Hole Transport Dynamics in Mixed Sequence DNA Can Vary with Salt Concentration: An Experimental and Theoretical Analysis

Long-range hole transport (HT) through DNA is a well-established phenomenon with important applications in the fields of material science, biochemistry, and cell biology. However, the role that the surrounding environment plays in modulating DNA HT dynamics is not well understood and will impact the development of DNA HT theories. Here, we report that varying the bulk salt concentration can affect the dynamics of long-range HT in a mixed sequence DNA duplex. Using a previously described AQ-601 construct, we show that HT to distal guanines is maximal at physiological salt concentrations (100−200 mM), and declines as [NaCl] increases or decreases. Using circular dichroism, we observe that the 601 sequence has the unusual property of underwinding with increasing salt, but the connection of these changes in secondary structure to DNA HT dynamics is not clear.

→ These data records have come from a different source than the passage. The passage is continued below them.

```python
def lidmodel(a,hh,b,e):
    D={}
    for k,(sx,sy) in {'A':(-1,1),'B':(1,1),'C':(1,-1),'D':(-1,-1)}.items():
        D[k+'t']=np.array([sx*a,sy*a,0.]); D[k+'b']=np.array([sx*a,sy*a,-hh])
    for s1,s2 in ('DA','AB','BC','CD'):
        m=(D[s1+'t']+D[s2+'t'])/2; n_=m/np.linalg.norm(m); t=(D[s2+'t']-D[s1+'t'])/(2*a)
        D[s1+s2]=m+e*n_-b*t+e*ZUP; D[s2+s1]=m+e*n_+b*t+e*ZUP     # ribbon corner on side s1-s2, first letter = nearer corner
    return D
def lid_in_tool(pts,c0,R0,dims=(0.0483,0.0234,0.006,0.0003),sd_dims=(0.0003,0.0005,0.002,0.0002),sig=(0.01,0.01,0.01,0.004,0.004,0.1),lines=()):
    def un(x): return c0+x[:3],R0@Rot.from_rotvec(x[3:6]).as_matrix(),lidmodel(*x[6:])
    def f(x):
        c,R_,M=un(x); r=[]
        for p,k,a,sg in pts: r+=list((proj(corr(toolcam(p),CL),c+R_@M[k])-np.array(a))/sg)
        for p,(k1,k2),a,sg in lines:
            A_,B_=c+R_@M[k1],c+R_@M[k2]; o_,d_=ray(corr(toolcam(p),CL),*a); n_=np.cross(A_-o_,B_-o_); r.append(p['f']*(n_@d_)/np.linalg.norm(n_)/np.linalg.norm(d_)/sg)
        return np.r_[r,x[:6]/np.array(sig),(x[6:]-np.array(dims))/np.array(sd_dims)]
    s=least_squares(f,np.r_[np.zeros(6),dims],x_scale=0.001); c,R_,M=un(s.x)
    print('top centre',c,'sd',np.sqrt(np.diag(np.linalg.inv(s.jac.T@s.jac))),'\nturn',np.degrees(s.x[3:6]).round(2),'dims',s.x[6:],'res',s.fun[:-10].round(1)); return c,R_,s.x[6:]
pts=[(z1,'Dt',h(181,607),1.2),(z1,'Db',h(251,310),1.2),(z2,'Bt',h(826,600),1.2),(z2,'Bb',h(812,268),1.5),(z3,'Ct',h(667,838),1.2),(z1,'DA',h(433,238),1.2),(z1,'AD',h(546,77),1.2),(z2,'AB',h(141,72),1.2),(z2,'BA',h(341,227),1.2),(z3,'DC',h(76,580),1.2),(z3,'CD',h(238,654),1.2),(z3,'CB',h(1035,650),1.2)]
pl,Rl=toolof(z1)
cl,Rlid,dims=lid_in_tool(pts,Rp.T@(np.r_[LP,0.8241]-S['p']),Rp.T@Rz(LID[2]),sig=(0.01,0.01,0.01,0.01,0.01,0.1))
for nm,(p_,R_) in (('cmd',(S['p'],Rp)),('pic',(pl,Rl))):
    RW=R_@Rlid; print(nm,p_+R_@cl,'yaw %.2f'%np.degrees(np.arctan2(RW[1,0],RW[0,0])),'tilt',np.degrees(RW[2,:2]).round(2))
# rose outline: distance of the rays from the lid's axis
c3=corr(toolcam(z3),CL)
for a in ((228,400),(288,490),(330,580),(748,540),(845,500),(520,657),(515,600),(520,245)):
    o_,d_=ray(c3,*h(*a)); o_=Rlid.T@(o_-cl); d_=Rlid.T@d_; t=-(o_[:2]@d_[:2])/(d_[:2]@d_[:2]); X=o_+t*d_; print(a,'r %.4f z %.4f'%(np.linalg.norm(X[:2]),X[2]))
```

Using all-atom molecular dynamics simulations on decamer duplexes from AQ-601, we show that the changes in HT dynamics do not correlate with salt-dependent fluctuations in local DNA structure and/or electrostatic environment. Since the HT results best correlate with known changes in oxygen diffusion rates vs [NaCl], the rate of hole trapping, involving reaction of the guanine radical cation with oxygen species, appears to control the DNA HT dynamics in this duplex.